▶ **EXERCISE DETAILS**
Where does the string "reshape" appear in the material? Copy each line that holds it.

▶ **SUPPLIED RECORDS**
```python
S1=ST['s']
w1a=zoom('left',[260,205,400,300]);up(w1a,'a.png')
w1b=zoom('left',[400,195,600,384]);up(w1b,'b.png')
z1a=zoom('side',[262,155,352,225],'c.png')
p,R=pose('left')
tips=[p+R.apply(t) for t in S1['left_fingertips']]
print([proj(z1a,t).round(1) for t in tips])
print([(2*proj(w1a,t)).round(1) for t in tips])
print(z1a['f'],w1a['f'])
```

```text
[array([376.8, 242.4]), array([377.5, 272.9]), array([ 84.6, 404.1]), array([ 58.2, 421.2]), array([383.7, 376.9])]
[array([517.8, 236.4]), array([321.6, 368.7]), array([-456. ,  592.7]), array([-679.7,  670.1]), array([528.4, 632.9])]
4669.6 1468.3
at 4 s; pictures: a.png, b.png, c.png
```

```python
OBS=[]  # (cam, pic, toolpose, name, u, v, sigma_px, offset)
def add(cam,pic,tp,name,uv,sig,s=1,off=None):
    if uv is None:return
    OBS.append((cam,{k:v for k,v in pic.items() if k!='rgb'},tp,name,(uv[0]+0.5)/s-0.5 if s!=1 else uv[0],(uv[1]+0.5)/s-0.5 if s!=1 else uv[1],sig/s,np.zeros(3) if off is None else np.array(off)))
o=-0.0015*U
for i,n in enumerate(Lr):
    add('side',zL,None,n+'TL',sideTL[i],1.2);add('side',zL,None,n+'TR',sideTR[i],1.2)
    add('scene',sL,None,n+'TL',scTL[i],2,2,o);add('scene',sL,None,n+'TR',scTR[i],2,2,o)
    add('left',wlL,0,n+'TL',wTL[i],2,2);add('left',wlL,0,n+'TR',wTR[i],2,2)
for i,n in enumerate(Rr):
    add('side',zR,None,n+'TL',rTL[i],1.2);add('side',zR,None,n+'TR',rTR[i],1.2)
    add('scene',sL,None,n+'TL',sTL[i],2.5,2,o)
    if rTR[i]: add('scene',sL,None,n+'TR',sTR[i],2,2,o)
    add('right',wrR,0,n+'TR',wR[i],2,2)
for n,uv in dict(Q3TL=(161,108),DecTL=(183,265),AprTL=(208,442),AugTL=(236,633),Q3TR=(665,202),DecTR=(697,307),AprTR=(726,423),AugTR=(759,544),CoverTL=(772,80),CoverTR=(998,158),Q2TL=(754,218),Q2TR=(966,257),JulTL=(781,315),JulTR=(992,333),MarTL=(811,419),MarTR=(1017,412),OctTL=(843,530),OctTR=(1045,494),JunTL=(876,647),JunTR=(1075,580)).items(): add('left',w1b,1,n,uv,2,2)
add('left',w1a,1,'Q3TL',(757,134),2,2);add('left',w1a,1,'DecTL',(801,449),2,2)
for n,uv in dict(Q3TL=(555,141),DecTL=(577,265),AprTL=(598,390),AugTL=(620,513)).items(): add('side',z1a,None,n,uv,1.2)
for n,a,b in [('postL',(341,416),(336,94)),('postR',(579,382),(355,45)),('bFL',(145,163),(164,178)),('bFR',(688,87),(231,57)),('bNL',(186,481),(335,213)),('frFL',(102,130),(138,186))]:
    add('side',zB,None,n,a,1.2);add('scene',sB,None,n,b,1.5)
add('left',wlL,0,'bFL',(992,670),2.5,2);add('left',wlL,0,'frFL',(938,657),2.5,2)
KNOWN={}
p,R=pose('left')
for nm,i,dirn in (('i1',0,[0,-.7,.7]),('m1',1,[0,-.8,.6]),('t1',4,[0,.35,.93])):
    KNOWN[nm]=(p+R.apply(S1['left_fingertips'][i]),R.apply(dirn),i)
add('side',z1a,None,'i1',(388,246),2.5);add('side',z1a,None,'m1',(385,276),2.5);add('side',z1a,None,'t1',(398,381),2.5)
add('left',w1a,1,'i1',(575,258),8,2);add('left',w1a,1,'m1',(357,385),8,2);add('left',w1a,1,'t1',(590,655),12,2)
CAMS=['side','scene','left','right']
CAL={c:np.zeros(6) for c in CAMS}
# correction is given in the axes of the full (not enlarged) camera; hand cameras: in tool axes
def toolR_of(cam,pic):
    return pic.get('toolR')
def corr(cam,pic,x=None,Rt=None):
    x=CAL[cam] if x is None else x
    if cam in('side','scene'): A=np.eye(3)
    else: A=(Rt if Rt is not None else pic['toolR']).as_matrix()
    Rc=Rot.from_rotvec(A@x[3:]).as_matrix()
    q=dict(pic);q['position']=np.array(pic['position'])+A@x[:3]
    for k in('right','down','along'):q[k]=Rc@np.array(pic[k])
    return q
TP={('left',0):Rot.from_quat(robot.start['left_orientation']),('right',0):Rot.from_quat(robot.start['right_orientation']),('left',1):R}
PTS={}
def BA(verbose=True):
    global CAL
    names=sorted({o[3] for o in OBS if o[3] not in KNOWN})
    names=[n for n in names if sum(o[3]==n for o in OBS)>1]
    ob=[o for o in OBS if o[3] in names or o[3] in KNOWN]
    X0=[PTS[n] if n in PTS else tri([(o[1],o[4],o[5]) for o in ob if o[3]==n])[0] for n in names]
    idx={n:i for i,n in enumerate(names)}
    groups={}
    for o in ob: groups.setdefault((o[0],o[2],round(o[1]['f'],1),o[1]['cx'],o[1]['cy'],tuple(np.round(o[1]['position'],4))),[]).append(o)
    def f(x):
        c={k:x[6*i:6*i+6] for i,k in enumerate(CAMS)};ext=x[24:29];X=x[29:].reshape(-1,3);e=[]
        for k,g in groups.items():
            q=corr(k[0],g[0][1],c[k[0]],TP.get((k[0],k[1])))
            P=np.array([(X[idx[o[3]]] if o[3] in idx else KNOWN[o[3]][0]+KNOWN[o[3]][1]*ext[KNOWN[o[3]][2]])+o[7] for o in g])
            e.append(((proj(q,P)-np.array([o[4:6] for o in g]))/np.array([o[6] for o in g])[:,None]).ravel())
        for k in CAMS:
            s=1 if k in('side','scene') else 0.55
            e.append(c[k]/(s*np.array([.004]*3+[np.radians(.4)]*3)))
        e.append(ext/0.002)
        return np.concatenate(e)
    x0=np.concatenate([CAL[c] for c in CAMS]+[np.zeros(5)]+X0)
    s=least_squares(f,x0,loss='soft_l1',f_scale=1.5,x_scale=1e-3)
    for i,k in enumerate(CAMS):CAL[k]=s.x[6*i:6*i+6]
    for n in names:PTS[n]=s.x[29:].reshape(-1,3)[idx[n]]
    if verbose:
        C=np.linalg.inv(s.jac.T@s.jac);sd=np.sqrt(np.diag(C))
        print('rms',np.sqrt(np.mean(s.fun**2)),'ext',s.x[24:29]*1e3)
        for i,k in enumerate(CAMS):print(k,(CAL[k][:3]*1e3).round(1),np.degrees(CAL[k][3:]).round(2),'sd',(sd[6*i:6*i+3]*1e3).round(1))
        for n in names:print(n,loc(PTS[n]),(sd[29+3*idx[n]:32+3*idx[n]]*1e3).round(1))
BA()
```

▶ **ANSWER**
        c={k:x[6*i:6*i+6] for i,k in enumerate(CAMS)};ext=x[24:29];X=x[29:].reshape(-1,3);e=[]
    for n in names:PTS[n]=s.x[29:].reshape(-1,3)[idx[n]]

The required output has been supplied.